I have more thoughts!
Millie's Character:
Initial thoughts: You made her like the same kid for all of the frames. I immediately remember her, I immediately can hear her voice, and see her pigtails going crazy like floating tentacles with their own minds and intentions, almost like micro characters that enforce her character! (A+ in my opinion)
The Frames:
1. In your thumbnail at the top, which is fantastic, you have her with long sleeves, and the rest of the pieces she's got short sleeves. It'd be a cool detail to have her long sleeves remain, and maybe in the "invention" frame, one of the sleeves is bunched up and the other is not, to convey she's so focused she neglects caring for her clothes. It's a very child-like characteristic! In the title frame up top, I would flip the "E" back to normal forward reading. I think if you're going for a "book cover", typographically you want it to be readable right away, and backwards E is hard to read. The font or handwriting you currently have is perfect! (that's my graphic design background talking, fyi)
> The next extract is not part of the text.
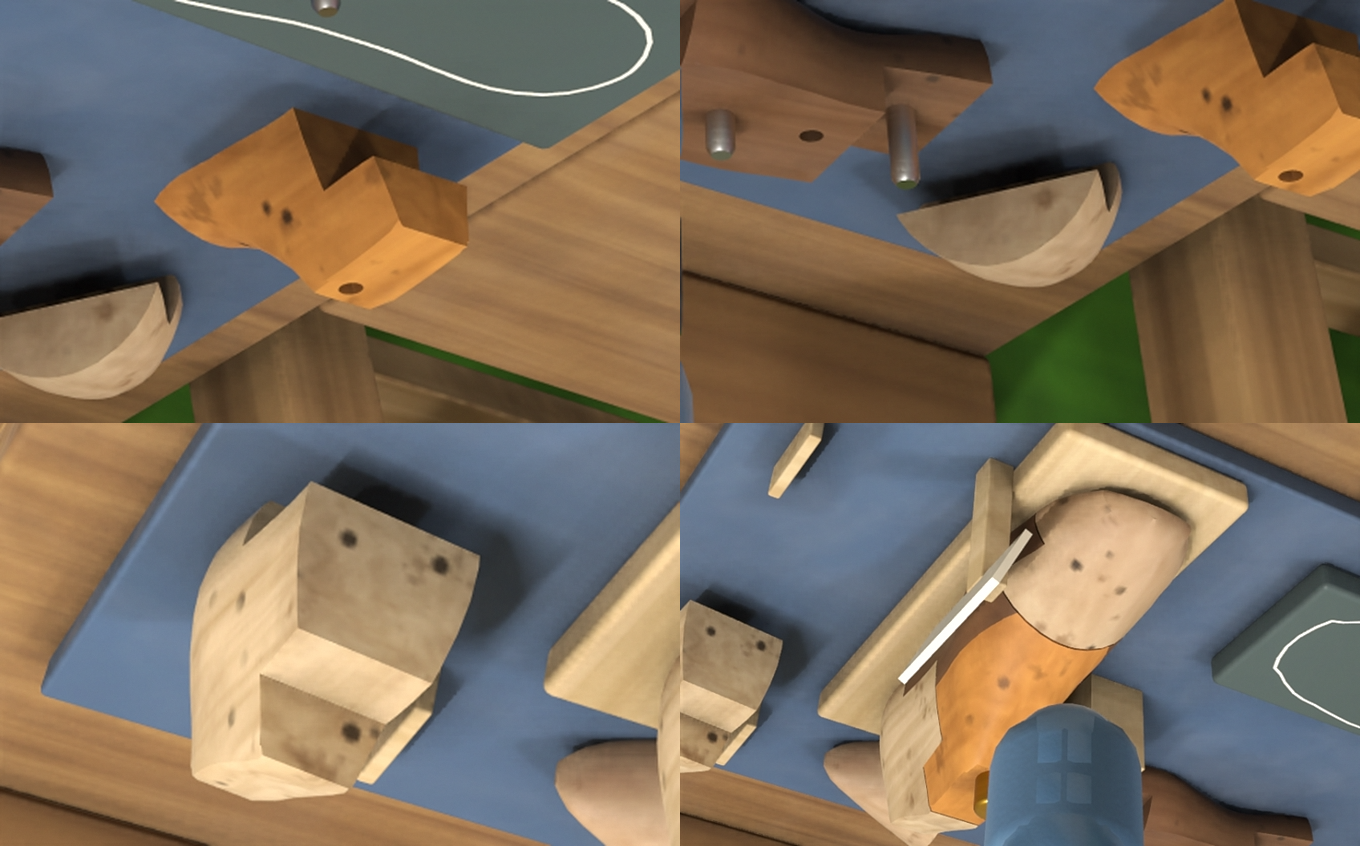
2. I don't think you necessarily have to be super attuned with perspective, and I applaud your attempt. I think for the "running away" Frame 3, I'm really confused on what is happening in the cart. You might want to have the fish already in the "suit" looking surprised that he's being taken away or something. What is she running away from? I think this might be the weakest frame and might need some work, but that's my only major negative critique to consider. You're ability to convey a story is so strong and I'm missing the connection in this frame, only because of the cart.
3. (opinion) You might want to keep the mountains pulled back into the frame. Not too much coming out of the frame. If you're winning this competition, they stated that they're displaying your work in New York, so you want to keep in mind that your artwork is probably going up on screen and will get cut off.
The sun set in the 4th frame feels a little too post-apocalyptic, like Mad Max Fury Road world. Not sure if a fish would be excited about that. Maybe a city scape, or a town, or a cute village, or a BIGGER body of water. I love that the fish is pointing with her, and she's got long sleeves in this one, so that's great!
Those are my thoughts! You can do whatever you want with them, because your sense of design and humbleness will go a long way!!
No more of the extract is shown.